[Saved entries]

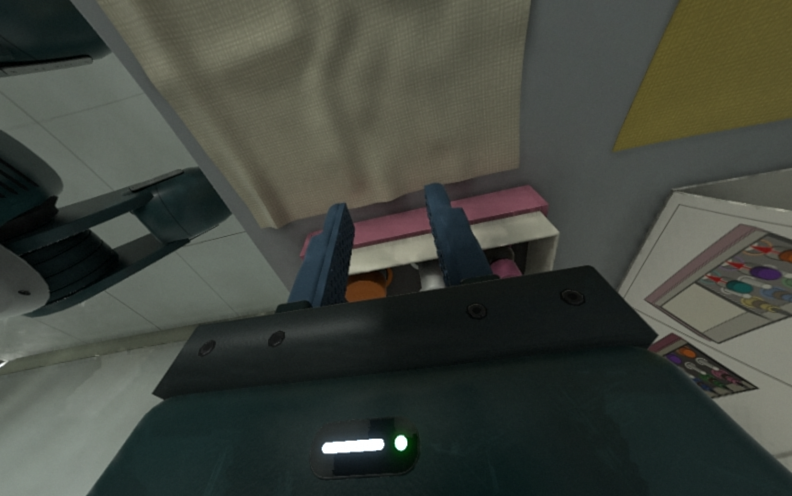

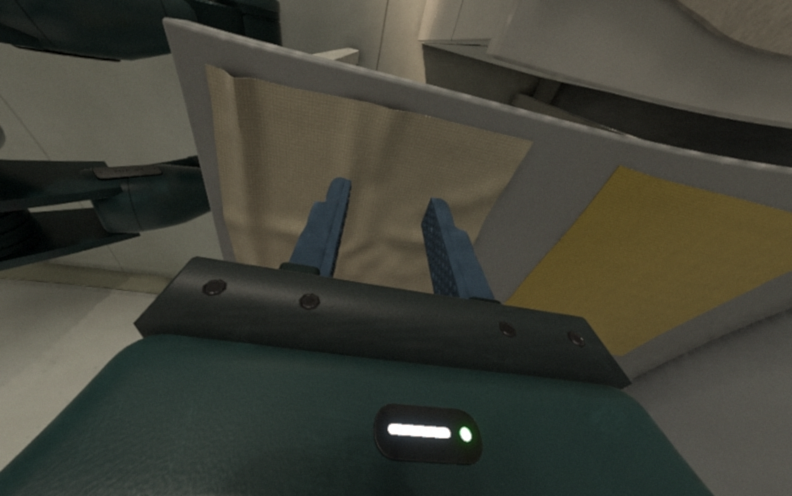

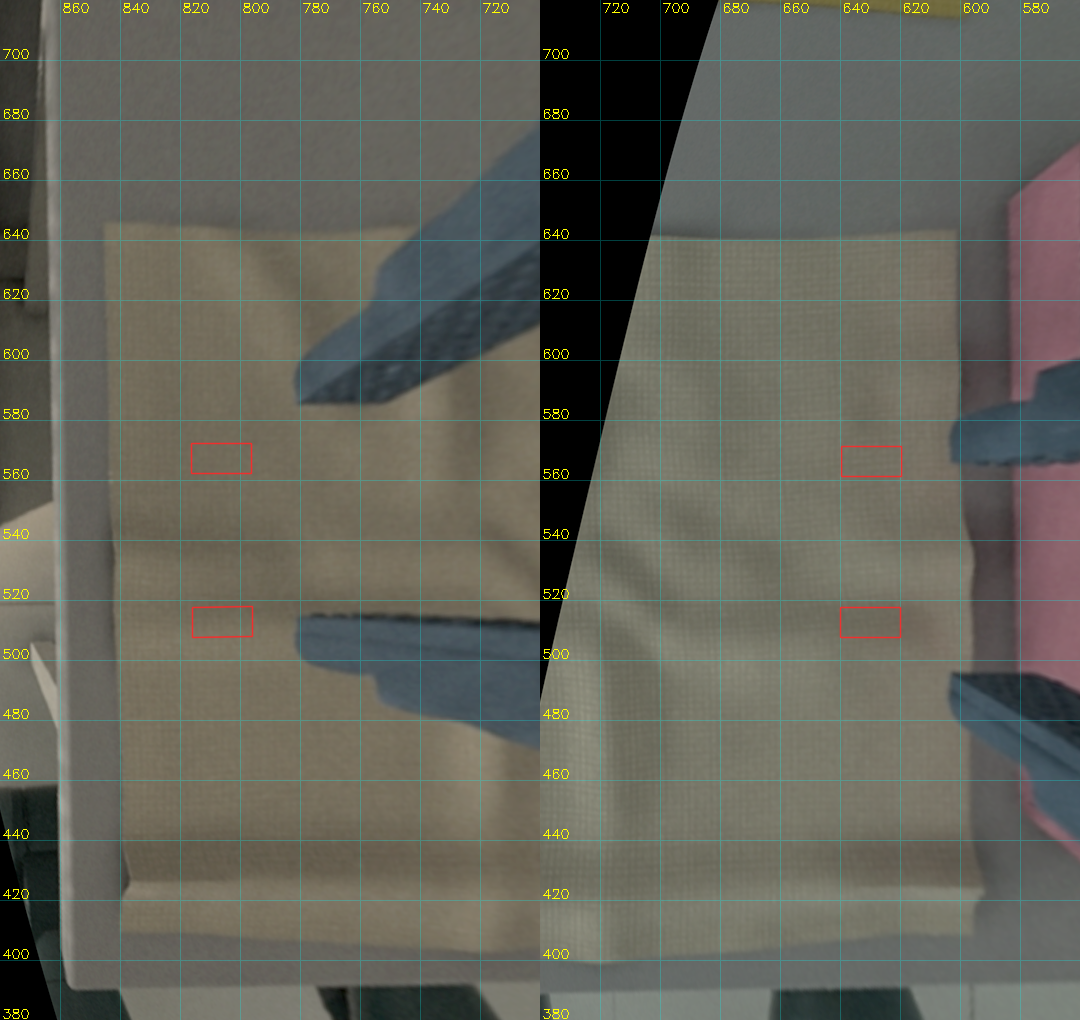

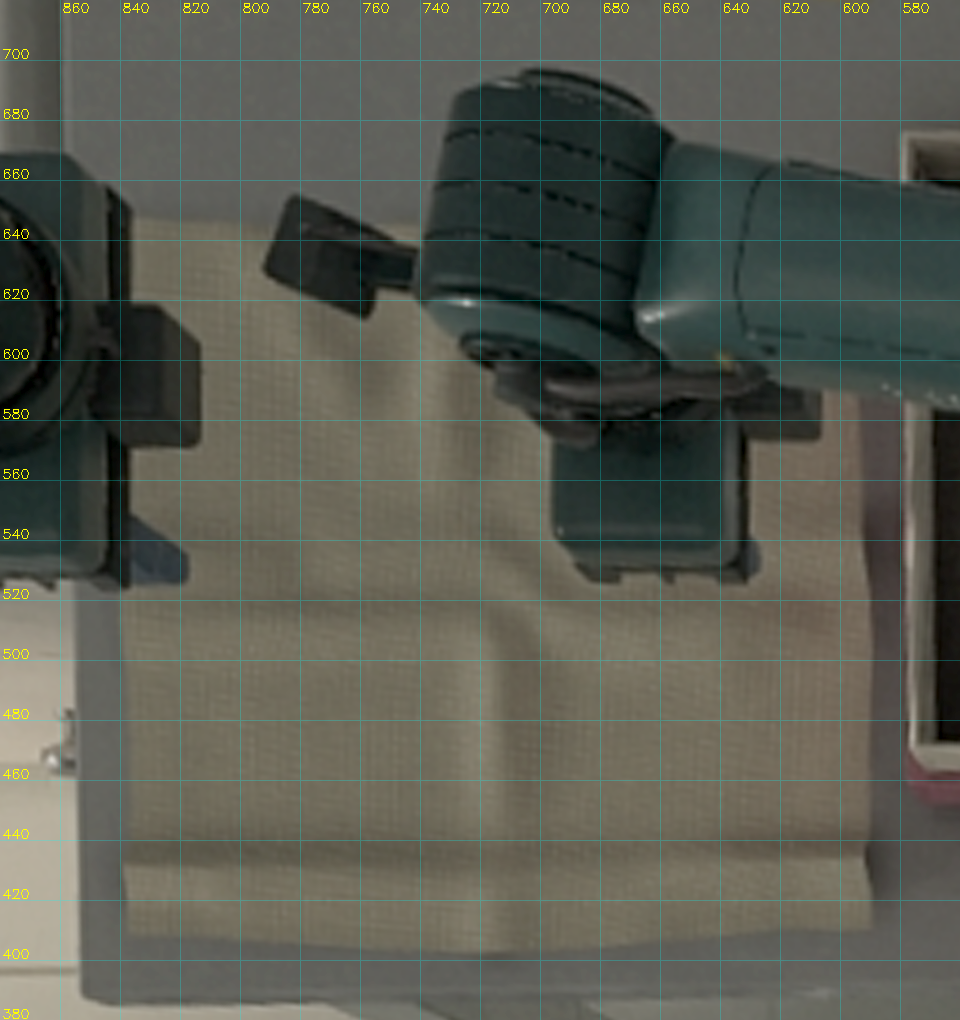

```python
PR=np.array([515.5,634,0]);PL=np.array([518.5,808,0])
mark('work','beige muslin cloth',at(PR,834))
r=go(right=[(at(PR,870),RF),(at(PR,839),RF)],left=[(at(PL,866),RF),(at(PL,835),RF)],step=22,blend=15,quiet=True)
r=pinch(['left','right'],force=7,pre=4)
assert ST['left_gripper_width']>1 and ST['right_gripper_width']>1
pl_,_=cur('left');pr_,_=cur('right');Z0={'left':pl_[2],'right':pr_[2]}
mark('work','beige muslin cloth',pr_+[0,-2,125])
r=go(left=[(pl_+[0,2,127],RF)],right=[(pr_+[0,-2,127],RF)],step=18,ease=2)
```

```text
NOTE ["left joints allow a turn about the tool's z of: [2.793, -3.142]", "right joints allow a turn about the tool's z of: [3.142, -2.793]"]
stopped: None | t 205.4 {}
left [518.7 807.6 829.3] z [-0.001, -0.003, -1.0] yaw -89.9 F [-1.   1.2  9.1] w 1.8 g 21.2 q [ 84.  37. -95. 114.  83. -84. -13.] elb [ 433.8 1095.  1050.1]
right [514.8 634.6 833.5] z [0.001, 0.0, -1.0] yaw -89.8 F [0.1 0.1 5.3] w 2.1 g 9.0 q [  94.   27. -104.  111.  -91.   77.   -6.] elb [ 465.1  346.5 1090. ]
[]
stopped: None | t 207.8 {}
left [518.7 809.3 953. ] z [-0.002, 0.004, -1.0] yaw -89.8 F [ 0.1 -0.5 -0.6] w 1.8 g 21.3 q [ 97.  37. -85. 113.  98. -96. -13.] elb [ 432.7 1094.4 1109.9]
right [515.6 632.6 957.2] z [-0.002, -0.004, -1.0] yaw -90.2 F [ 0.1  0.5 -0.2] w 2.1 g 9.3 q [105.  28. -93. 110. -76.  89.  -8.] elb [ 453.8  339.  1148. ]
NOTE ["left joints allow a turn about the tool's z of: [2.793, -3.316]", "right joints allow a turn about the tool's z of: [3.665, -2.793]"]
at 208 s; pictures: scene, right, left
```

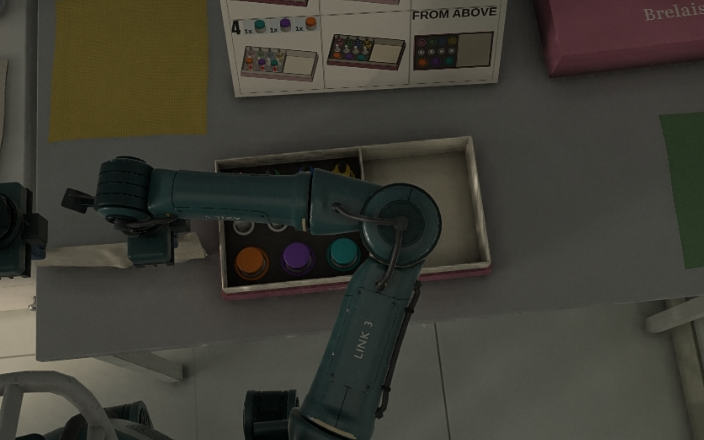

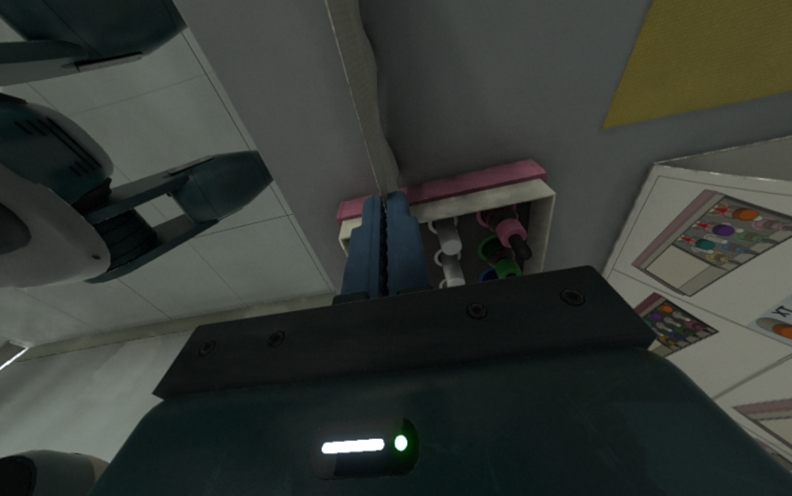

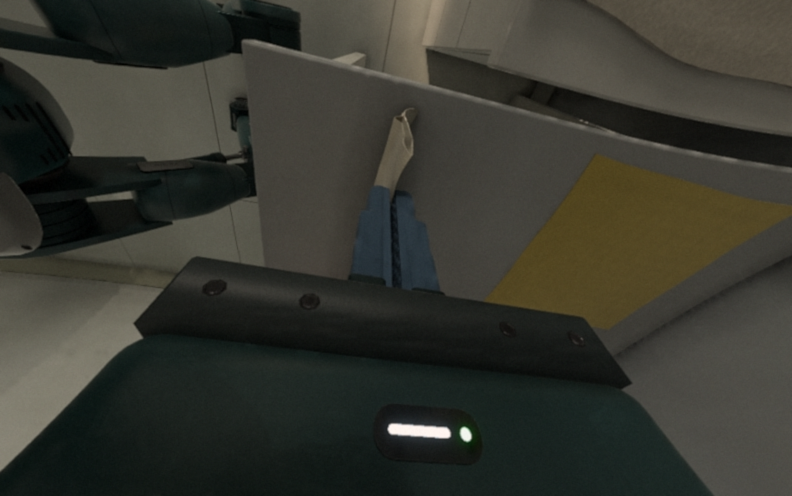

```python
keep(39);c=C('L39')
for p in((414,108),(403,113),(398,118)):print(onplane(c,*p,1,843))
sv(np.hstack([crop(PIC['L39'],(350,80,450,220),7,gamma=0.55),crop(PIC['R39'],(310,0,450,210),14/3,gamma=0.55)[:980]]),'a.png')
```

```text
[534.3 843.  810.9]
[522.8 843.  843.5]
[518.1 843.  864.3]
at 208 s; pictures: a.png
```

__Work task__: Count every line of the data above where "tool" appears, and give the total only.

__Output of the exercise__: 2